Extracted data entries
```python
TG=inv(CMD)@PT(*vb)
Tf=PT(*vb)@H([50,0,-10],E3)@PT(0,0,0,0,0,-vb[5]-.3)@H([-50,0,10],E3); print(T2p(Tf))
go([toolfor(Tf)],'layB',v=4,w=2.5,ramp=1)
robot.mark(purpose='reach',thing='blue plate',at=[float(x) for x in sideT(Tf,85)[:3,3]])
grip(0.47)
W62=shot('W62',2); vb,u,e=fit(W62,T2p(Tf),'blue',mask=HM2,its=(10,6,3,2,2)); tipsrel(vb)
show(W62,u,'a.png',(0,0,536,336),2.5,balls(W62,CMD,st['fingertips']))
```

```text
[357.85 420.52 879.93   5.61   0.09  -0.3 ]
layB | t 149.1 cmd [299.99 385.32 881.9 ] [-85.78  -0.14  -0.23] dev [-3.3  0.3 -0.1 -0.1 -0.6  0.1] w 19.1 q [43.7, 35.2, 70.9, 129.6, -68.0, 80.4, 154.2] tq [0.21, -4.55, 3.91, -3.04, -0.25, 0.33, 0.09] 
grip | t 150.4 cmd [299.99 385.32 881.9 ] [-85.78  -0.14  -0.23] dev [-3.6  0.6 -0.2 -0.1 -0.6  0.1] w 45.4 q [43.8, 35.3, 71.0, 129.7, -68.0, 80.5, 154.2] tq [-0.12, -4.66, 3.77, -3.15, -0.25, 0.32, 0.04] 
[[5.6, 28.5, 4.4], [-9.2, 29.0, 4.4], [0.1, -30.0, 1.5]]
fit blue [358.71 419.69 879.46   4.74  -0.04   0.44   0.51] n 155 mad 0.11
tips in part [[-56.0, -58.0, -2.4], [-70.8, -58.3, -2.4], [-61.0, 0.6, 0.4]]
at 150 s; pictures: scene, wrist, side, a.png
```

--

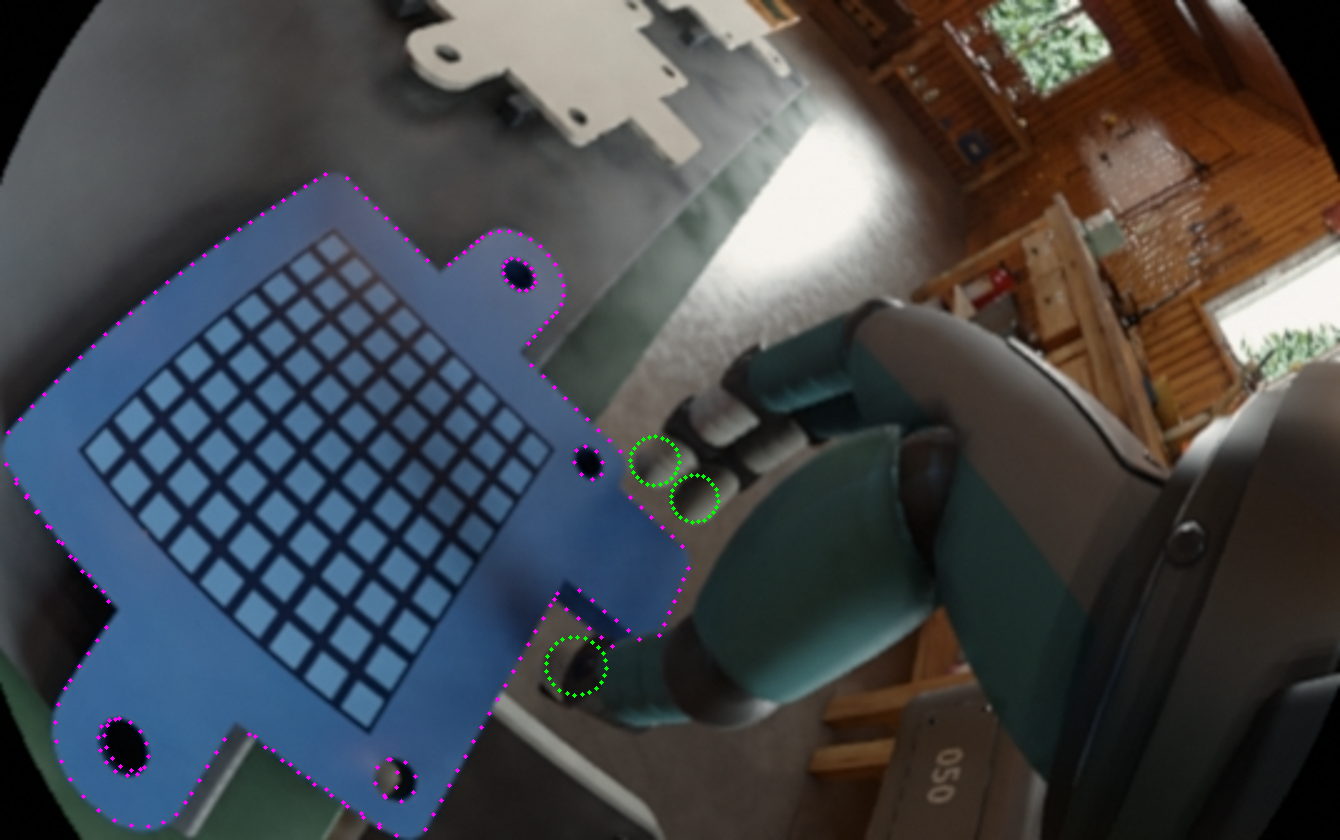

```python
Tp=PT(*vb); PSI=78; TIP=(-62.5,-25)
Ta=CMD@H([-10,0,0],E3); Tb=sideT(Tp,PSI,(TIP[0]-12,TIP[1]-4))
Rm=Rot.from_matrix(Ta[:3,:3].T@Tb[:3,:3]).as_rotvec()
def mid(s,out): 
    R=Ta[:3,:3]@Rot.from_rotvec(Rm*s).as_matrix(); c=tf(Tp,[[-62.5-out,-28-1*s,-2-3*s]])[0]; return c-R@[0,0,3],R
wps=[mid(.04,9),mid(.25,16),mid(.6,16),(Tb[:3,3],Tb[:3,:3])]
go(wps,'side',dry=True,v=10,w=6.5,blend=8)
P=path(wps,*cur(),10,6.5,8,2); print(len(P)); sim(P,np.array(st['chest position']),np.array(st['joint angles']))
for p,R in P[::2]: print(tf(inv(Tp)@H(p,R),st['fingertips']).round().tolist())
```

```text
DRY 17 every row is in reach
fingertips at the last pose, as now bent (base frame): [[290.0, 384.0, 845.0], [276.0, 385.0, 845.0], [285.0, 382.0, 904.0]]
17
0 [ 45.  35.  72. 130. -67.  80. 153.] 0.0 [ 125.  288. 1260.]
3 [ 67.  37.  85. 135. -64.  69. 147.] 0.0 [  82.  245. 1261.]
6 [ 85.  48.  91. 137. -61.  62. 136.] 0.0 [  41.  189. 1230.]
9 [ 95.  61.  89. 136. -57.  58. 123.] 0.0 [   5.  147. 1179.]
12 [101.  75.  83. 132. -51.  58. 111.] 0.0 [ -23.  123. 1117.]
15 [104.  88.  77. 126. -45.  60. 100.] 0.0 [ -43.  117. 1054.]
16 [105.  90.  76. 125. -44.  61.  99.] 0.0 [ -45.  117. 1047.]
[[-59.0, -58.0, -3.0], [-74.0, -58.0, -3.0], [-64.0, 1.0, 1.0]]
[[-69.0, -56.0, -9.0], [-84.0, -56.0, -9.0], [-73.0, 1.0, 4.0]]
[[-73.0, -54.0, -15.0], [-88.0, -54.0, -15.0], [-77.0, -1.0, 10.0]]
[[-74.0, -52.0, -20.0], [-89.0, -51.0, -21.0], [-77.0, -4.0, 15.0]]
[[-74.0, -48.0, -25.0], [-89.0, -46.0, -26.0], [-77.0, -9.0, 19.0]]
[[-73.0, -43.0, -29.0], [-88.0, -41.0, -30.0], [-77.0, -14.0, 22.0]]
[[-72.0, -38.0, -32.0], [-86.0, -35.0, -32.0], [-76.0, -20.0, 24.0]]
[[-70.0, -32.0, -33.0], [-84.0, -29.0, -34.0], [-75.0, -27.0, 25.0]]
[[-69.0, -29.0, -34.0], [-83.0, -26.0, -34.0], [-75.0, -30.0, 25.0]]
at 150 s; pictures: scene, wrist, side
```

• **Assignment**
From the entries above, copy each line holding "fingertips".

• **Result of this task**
show(W62,u,'a.png',(0,0,536,336),2.5,balls(W62,CMD,st['fingertips']))
for p,R in P[::2]: print(tf(inv(Tp)@H(p,R),st['fingertips']).round().tolist())
fingertips at the last pose, as now bent (base frame): [[290.0, 384.0, 845.0], [276.0, 385.0, 845.0], [285.0, 382.0, 904.0]]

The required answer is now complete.